Doubts about Western Balkans as 'safe countries of origin'
September 19, 2014Alexander, a client of Frankfurt lawyer Reinhard Marx, is severely traumatized, Marx says.
The 24-year-old Roma is seeking asylum after fleeing Serbia. There, he says, he was repeatedly persecuted, abused and threatened. Not only did Serbian police not protect him, he says, they actively passed his information to the perpetrators.
In Germany, however, Alexander's application was rejected as "manifestly unfounded."
Lawyer Reinhard Marx immediately filed an emergency appeal against Alexander's obligatory departure.
Safe countries of origin
In the first eight months of 2014, more than 19,000 applications from Serbia, Macedonia and Bosnia-Herzegovina were reviewed in Germany. Just fifty-five were granted asylum. And in future, things will become even more difficult for asylum seekers from the Western Balkans. Those three countries are to be labeled as "safe countries of origin," placing them on par with other EU member states. As a result, asylum seekers from Serbia, Macedonia and Bosnia-Herzegovina will be de facto denied the right to asylum in Germany.
That comes on top of the fact, says Alexander's lawyer, that Roma from the western Balkan countries are already roundly rejected - mostly on the basis of "manifestly unfounded" claims and without any detailed examination of their case.
Marx tells of reports heard at the government's migration and refugee agency, BAMF, where refugees told of racist assaults and attempted rape.
"In the rationale of the rejection, nothing about [those stories] was duly received," he told DW. In other words, the reasons for seeking asylum were not carefully examined. "That, for me, is no longer constitutional."
Under pressure
The refugee protection organization Pro Asyl has issued reports on the three countries. Massive discrimination against the Roma minority in all areas of life - social services, housing, health and education - represents a threat to Roma livelihoods, says Bernd Mesovic, who works at the organization. That is grounds for asylum under international refugee law. Homosexuals as well as journalists are also often victims of human rights violations.

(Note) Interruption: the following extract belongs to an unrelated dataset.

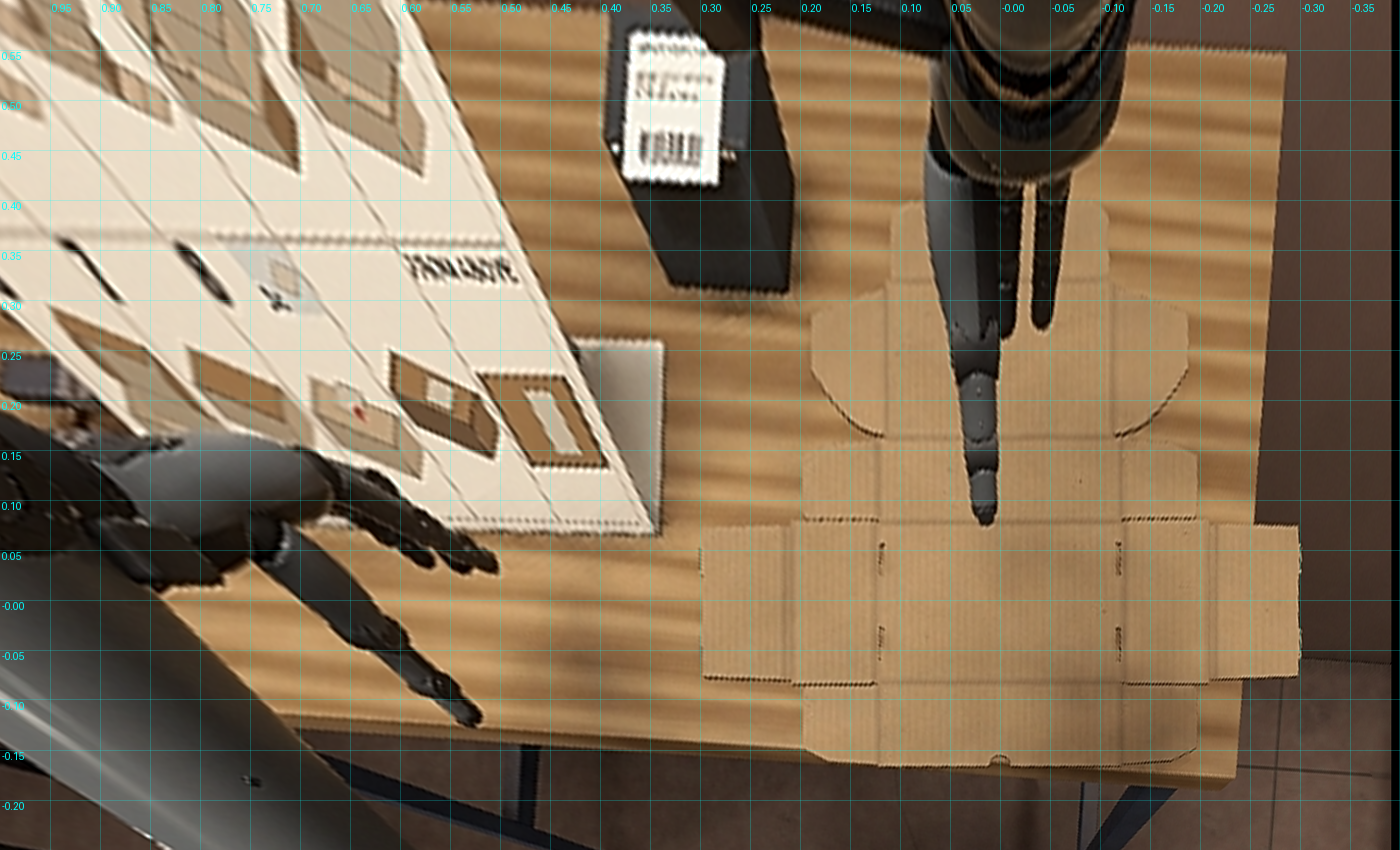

As for the gradual decline of successful asylum applications, Mesovic argues that the quota has been dropping ever since former Interior Minister Hans-Peter Friedrich of the Christian Democratic Union declared there to be no more persecution there.
Today, Cem Özdemir, who chairs the Green Party in Germany, places the blame on a different party. "The performance of the [anti-euro] AfD in state elections is perhaps placing the CDU and CSU under pressure," he told "Die Welt" newspaper.
The Green Party is the most active in Germany in combating the proposed changes to asylum law. Prior to a parliamentary vote in the Bundesrat, 30 activists "against asylum tightening" occupied the Green Party's headquarters in Berlin.
Pressure is also building within the party's own ranks: A declaration that "The right to asylum applies without compromise" has been signed by 1,800 supporters, among them parliamentarians at the state, federal and EU level - including former Green Party chairwoman Claudia Roth.
Amnesty International and Pro Asyl have also joined the chorus with an appeal for "No lazy compromises in asylum law." Their fear, however, is that Greens, who govern in coalition in seven German states and whose votes the legislation is contingent upon, will ultimately agree to the new asylum law in exchange for improved social welfare for asylum seekers generally.